Sessions Arts Club

Sessions Arts Club feels less like a conventional London restaurant and more like a beautiful temporary world you happen to enter for dinner. In Clerkenwell, inside the old judges’ dining room at Sessions House, it gives you faded grandeur, art-space energy, fireplaces, terraces, and a dining room that looks as though someone decided ruin and elegance should coexist on purpose. If you want funky London dining in its most atmospheric, artistic, and quietly seductive form, this is one of the strongest tables in the city.

  • Address27 Clerkenwell Green, London EC1R 0NA
  • NeighborhoodClerkenwell
  • CuisineSeasonal contemporary cooking in an art-led dining room
  • VibeArtistic, atmospheric, romantic, slightly decayed, deeply stylish
  • Best ForDate nights, creative crowd dinners, long lunches, beautifully moody evenings
  • ReservationsStrongly recommended

A Restaurant That Feels Like a World of Its Own

What makes Sessions Arts Club so compelling is that it never feels like a standard restaurant first. The official house language calls it an urban sanctuary and describes it as a restaurant, bar, art, and performance space that shifts with the seasons through a curated collective program. That already tells you you are not dealing with a room built only around food service. The meal is part of a larger atmosphere, and the larger atmosphere is part of the point.

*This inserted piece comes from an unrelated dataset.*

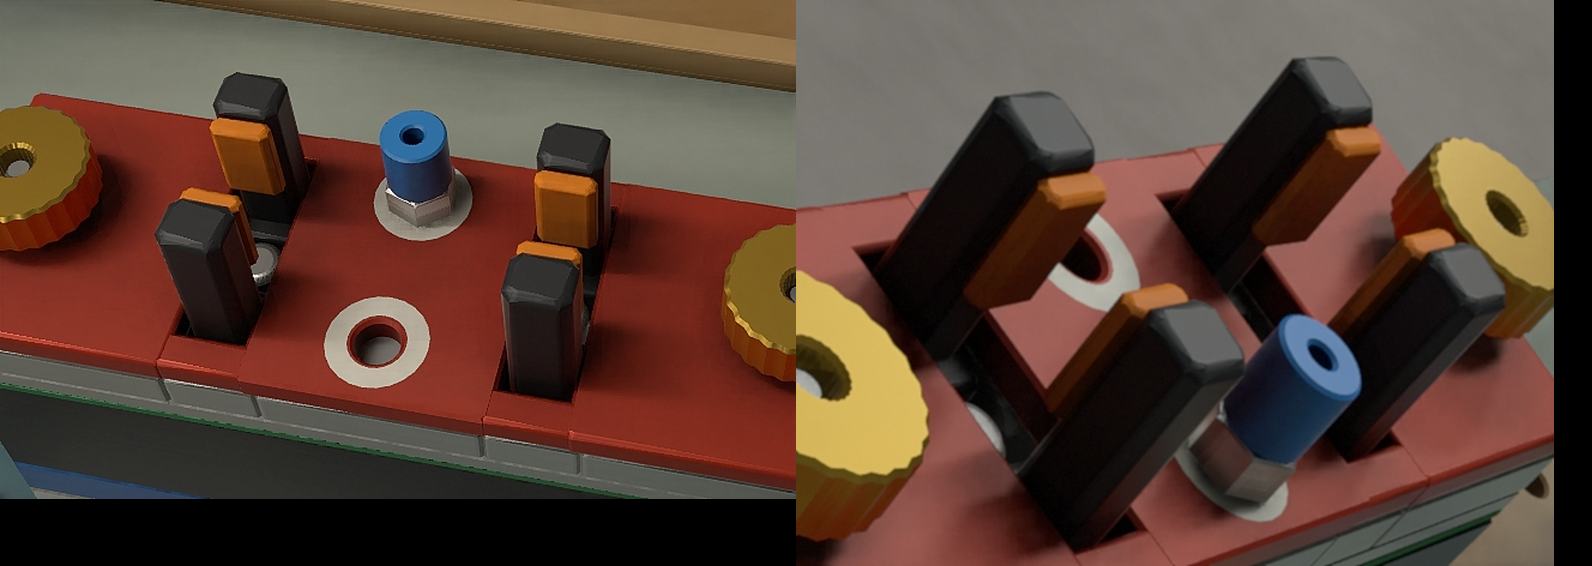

That matters because many restaurants want to feel cultural without actually creating a real sense of world. Sessions seems to have achieved that rare thing: a room whose setting, programming, and dining experience all reinforce one another. In a category like Funky London Restaurants, this makes it essential. It is not flashy in the way Bacchanalia is flashy, nor knowingly glamorous in the Bob Bob Ricard way. It is funkier in a more artistic register — less spectacle, more mood.

Sessions Arts Club does not try to impress through polish alone. It seduces through atmosphere, texture, and the feeling that the whole building is in on the performance.

The Room: Old Judges’ Dining Room Turned Art Sanctuary

The physical setting is one of the strongest reasons to come. Sessions Arts Club sits in the old judges’ dining room of Sessions House, a grand Grade II* listed building in Clerkenwell, and the official site notes that the dining room is surrounded by three terraces with fireplaces, a rooftop bar, and a garden. That kind of spatial layering changes the experience immediately. You are not simply entering a dining room. You are entering a building with emotional and architectural depth.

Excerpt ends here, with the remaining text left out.